I don’t think there’s any British individual who hasn’t felt a new level of respect and admiration for the dedicated and hard-working employees of the NHS over the past few difficult months, with the claps for the NHS on Thursday evenings a staple for the majority of households during lockdown.

It was therefore only fitting that another clap, inspired by the weekly ‘clap for carers’ initiative was arranged to commemorate the 72ndbirthday of the National Health Service earlier on this week. It is hoped that this will now become an annual tradition and a way for the nation to highlight their appreciation for the long-standing institution, and realise how lucky we are as a nation to have access to it.

A really positive and inclusive move from the team at online dating service OkCupid, which will now give all its users the option to list their pronouns on their individual dating profile – regardless of their gender or sexual orientation.

This follows its pioneering decision back in 2018, which introduced a pronouns-listing feature for users who identified as any gender other than male or female. The new feature means that from now on, all cisgender women and men will be given the opportunity to list how they like to be referred, eg, she/her or he/him.

The site hopes to make dating easier and safer for trans and non-binary individuals, who may have otherwise struggled in the past to date and find romantic partnerships without coming up against difficulty.

Bad PR

Virgin Media
With Britons still being advised to work from home if possible, the demand for fast and dependable internet connections and broadband speed is still a top priority within millions of British homes, yet unfortunately customers of Virgin Media were let down earlier in the week.
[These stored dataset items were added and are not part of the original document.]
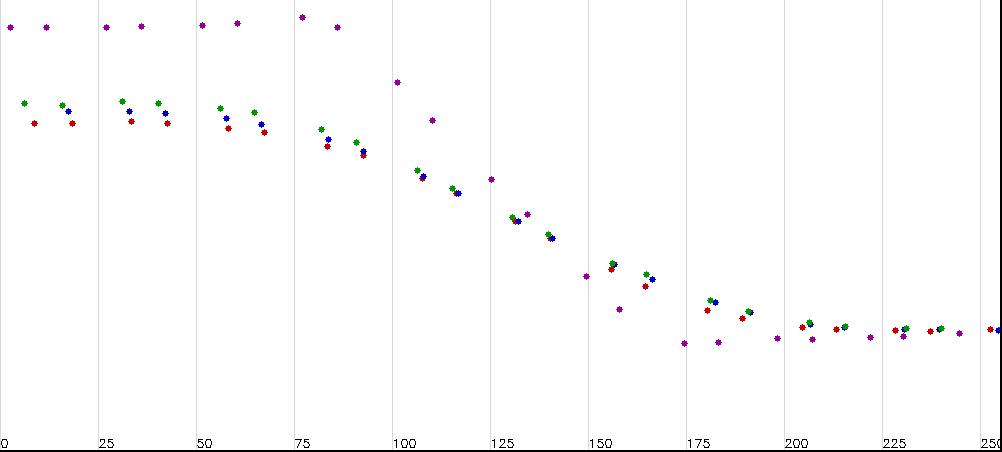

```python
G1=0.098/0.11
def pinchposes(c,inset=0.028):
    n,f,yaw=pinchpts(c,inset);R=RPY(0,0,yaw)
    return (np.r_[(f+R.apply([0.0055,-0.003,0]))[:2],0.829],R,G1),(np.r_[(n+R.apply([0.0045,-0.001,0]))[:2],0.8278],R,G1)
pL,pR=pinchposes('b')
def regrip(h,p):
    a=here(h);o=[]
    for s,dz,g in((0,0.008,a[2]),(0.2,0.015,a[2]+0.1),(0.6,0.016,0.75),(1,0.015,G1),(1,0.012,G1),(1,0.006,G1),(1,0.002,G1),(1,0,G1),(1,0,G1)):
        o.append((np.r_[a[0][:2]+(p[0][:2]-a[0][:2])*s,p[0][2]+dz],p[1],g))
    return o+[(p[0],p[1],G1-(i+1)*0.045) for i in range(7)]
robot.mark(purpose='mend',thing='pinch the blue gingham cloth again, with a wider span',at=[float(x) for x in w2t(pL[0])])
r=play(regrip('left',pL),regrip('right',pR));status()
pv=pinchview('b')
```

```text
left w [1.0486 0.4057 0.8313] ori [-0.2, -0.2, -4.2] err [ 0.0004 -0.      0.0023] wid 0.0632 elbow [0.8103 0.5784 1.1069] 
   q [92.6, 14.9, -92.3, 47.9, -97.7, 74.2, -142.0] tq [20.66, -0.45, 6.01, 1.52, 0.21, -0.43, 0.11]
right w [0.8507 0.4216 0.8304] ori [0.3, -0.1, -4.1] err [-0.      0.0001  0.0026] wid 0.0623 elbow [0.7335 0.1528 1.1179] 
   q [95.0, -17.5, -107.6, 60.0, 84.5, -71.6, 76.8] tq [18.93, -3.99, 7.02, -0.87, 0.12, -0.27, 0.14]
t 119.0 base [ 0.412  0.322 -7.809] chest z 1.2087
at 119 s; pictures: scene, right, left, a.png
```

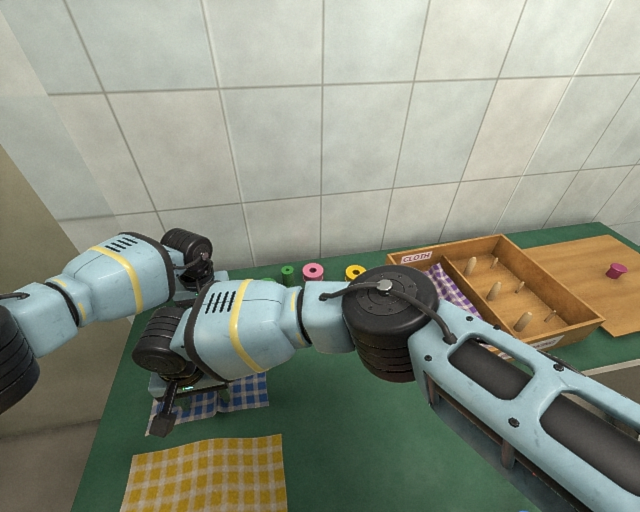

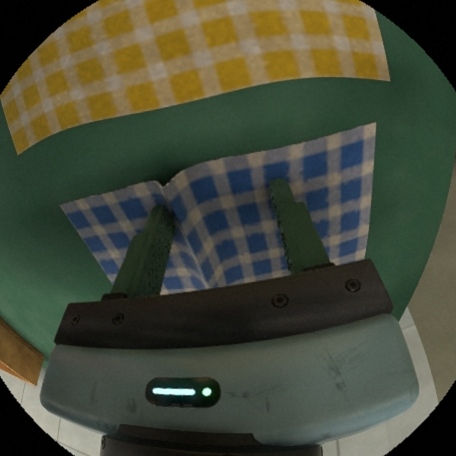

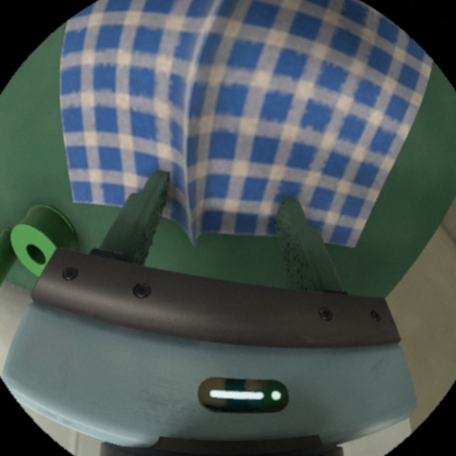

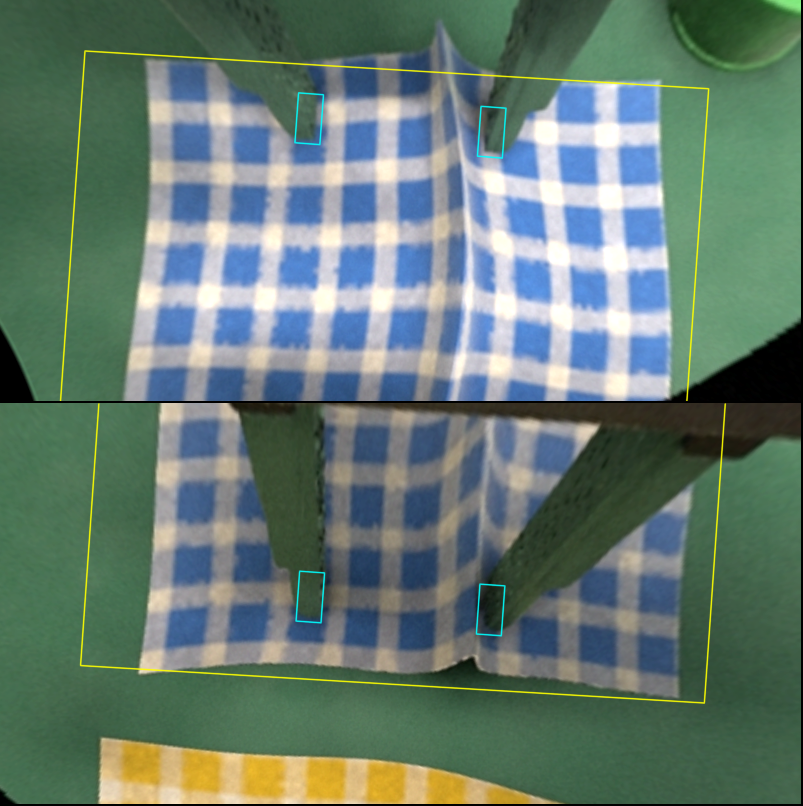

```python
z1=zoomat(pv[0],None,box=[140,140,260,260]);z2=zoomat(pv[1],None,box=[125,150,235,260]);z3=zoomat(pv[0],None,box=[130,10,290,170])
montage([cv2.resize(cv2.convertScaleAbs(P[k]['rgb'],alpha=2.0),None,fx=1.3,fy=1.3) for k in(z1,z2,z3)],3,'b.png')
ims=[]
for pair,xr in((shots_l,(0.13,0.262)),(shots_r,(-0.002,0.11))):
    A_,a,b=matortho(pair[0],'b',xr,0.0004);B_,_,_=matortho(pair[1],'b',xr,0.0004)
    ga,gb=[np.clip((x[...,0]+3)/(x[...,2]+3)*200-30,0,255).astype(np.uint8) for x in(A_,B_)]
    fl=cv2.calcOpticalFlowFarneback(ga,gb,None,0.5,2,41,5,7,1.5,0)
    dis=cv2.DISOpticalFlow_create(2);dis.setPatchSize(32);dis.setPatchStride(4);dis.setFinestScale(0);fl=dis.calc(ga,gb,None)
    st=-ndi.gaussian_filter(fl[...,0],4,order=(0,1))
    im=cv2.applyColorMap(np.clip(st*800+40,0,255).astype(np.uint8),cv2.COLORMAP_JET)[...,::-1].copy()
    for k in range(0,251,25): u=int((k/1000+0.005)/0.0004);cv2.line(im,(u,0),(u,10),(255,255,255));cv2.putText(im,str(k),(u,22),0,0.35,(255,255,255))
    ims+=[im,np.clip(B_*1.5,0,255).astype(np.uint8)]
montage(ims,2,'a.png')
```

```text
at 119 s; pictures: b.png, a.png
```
On Monday, Virgin Media customers from around the UK began experiencing significant connection issues, with routers either having trouble connecting to and keeping and internet stream, or delivering much slower speeds as expected.

The fact that this is the second time the issues have occurred in less than a fortnight is no doubt a huge concern amongst customers who rely on a strong internet connection in order to be able to work efficiently from their homes whilst Covid-19 safety measures are still in place. Spokespeople for the brand blamed the ‘high demand’ of customers for the strain on its network, but surely that’s to be expected?
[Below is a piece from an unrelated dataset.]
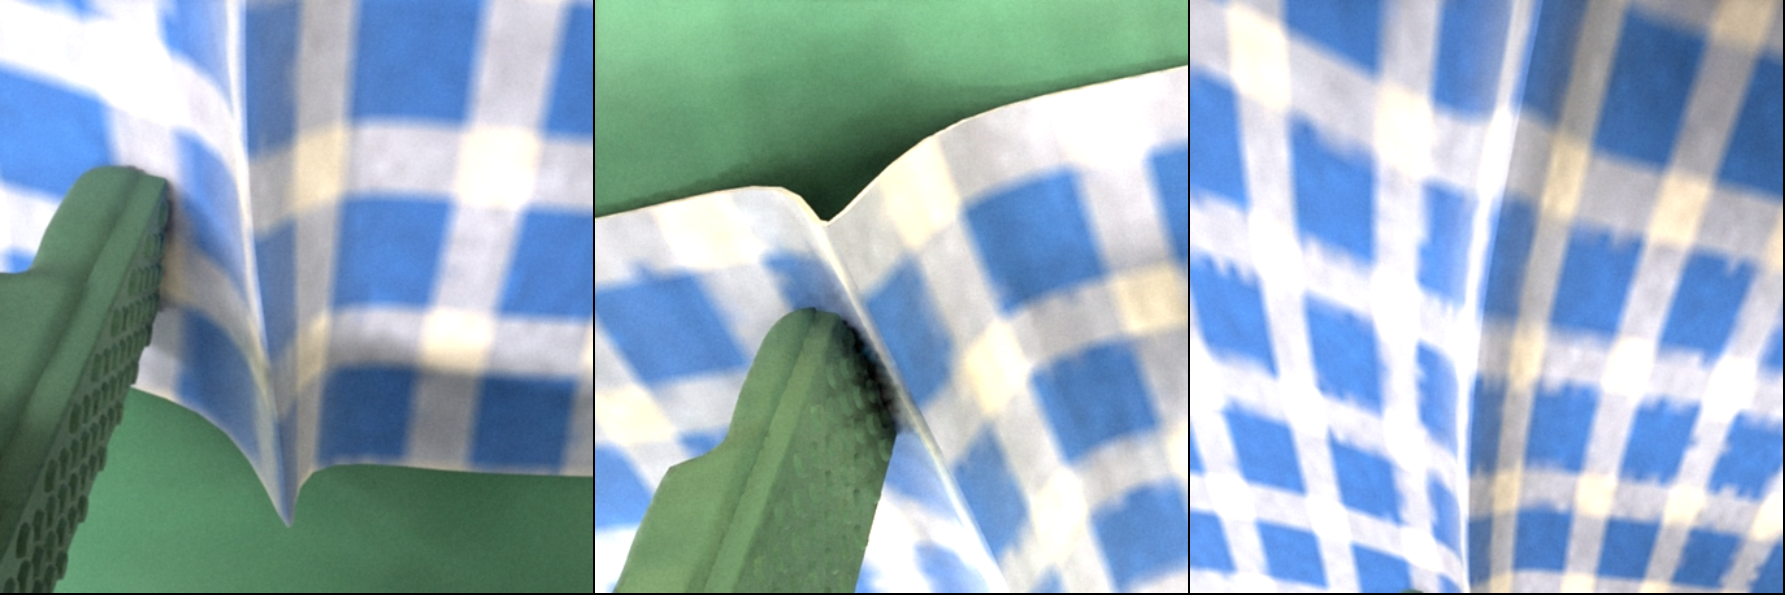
The online retailer has been accused of imposing conditions comparable to modern slavery after numerous stories stating that workers at one of the brands factories in Leicester are being paid as little as £3.50 an hour, almost five pounds an hour less than the national living wage for those aged 25 and over.
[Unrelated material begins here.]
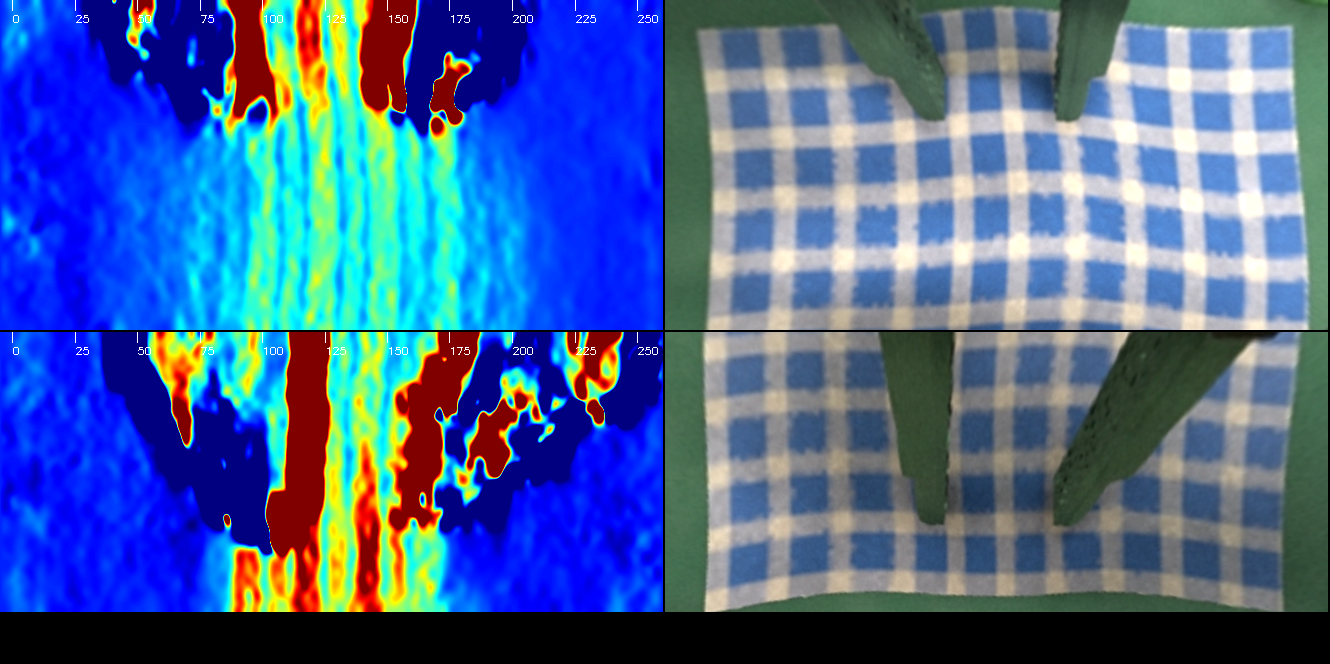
An undercover report conducted by The Sunday Times discovered that workers at the factory were being told that their pay would be determined by ‘how you work’, and that almost no protective equipment was being offered to staff, despite the fact the city has recently been put back on a ‘local lockdown’ following a surge of coronavirus cases.

Following the disappointing news, shares in Boohoo – which also owns the Nasty Gal and PrettyLittleThing brands – have plummeted, with influencers and celebrities previously associated with the fashion retailer condemning the accusations and distancing themselves away from the name. Furthermore, companies such as Asos, Amazon, Very and Zalando have all removed clothing from Boohoo and it’s associated sites from their own offering.

A full investigation into Boohoo is now pending, but it is hard to see how the fast fashion brand will be able to recover from such a spectacular fall from grace.